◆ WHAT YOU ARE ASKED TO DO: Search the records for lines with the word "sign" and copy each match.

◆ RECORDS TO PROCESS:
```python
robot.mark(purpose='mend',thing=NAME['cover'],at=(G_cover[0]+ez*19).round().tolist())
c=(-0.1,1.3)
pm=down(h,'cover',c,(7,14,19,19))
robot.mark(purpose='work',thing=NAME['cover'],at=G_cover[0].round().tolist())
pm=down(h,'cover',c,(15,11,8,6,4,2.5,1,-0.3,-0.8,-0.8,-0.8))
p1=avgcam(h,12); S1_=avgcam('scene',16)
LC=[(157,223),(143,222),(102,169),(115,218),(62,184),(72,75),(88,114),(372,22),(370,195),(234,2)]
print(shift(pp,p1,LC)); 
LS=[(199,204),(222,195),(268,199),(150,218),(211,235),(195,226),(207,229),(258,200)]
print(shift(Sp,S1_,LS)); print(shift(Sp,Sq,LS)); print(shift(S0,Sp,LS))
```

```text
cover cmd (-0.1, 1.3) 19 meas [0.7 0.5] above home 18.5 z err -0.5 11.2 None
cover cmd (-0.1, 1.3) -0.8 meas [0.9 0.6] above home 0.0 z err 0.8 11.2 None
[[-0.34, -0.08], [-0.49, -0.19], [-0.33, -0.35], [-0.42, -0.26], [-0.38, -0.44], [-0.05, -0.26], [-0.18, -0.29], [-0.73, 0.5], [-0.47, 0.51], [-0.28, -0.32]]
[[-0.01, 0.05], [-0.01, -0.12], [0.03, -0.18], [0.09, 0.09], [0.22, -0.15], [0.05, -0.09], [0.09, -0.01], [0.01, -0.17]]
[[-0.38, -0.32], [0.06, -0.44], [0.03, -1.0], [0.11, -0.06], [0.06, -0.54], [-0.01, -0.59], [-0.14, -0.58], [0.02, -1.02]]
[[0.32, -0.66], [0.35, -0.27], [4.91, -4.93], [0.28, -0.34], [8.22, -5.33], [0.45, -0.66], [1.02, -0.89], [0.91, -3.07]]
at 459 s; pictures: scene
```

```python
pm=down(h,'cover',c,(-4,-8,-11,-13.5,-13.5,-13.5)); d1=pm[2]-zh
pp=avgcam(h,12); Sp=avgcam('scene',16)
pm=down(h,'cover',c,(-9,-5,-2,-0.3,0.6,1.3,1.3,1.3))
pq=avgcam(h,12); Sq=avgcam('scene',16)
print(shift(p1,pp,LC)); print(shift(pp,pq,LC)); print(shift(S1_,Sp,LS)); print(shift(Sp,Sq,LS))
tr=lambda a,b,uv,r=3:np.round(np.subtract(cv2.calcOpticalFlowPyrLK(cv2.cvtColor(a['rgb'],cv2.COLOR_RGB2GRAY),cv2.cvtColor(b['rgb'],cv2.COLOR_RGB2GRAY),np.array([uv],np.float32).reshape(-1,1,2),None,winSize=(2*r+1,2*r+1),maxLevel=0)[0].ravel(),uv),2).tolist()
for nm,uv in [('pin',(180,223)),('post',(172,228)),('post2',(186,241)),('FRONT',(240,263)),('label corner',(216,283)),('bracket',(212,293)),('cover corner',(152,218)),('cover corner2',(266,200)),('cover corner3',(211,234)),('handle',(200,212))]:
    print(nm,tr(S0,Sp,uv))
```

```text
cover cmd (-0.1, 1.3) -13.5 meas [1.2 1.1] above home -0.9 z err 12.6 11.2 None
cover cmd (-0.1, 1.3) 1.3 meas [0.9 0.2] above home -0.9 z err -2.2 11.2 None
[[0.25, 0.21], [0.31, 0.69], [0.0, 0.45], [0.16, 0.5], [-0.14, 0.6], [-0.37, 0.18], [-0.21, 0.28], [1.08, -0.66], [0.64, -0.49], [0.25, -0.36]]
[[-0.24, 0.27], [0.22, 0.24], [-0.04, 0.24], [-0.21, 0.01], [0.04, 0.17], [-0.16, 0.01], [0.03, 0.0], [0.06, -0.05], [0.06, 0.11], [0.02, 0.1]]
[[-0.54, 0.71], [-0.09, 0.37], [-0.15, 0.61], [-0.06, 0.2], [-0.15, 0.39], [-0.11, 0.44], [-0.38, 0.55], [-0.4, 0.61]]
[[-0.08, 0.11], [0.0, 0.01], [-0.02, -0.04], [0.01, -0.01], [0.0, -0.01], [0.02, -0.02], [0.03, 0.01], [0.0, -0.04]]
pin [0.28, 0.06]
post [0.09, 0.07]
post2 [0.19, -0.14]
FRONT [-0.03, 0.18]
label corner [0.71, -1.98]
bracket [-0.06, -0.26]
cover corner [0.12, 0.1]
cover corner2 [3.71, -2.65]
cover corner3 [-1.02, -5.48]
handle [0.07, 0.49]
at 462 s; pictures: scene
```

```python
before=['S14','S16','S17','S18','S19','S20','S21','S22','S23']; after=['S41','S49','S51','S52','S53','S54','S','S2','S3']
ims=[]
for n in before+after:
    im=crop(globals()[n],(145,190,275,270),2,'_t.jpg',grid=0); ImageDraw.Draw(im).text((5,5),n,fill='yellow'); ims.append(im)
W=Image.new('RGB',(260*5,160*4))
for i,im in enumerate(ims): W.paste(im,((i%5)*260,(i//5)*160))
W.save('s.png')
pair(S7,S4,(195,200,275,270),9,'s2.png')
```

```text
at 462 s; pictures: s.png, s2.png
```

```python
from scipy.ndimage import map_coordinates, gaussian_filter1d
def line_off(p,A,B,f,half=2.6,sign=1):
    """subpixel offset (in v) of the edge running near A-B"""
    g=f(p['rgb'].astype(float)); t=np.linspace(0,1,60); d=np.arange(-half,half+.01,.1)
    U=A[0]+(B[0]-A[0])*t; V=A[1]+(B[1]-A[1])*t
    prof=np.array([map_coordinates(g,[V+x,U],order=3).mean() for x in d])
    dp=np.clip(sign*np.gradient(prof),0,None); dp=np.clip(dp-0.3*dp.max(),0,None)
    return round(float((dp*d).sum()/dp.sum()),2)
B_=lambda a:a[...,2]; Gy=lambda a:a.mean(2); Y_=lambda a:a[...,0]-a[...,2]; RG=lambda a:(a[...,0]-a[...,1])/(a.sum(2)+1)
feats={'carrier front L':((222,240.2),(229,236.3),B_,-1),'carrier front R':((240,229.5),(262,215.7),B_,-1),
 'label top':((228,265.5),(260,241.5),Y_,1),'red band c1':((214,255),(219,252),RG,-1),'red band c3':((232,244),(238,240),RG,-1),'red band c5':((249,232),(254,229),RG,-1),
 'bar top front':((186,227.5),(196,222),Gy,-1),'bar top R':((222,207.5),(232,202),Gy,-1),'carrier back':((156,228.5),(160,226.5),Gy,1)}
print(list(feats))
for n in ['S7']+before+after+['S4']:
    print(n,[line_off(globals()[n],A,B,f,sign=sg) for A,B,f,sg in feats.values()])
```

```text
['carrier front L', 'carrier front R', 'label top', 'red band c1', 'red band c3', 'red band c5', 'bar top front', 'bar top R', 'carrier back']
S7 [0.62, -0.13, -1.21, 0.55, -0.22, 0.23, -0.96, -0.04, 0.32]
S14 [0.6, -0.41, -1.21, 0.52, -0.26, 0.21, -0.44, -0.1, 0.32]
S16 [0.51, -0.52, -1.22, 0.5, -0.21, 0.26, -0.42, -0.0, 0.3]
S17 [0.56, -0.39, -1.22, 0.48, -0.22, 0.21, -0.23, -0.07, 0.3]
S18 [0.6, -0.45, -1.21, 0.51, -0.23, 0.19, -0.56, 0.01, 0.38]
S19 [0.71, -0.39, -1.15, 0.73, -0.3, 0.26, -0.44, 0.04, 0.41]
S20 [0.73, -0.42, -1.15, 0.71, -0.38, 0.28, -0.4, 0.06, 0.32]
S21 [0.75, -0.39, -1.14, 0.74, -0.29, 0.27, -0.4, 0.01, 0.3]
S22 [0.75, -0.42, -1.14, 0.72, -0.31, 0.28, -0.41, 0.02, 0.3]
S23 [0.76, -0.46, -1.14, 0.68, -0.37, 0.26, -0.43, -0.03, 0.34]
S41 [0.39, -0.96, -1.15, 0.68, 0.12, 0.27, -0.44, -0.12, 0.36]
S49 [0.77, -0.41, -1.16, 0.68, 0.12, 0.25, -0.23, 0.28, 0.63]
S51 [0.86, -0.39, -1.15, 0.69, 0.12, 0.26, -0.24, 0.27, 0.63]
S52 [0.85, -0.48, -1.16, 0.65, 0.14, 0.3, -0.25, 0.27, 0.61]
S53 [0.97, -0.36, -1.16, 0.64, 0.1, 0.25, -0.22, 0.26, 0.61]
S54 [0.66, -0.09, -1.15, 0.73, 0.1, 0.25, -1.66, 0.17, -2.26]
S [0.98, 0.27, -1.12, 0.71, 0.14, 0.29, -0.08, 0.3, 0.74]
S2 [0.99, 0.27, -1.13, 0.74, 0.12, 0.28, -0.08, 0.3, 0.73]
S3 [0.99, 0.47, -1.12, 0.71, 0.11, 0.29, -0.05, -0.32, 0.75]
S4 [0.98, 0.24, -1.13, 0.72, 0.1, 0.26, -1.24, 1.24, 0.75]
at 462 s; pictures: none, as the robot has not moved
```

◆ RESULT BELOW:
def line_off(p,A,B,f,half=2.6,sign=1):
    dp=np.clip(sign*np.gradient(prof),0,None); dp=np.clip(dp-0.3*dp.max(),0,None)
    print(n,[line_off(globals()[n],A,B,f,sign=sg) for A,B,f,sg in feats.values()])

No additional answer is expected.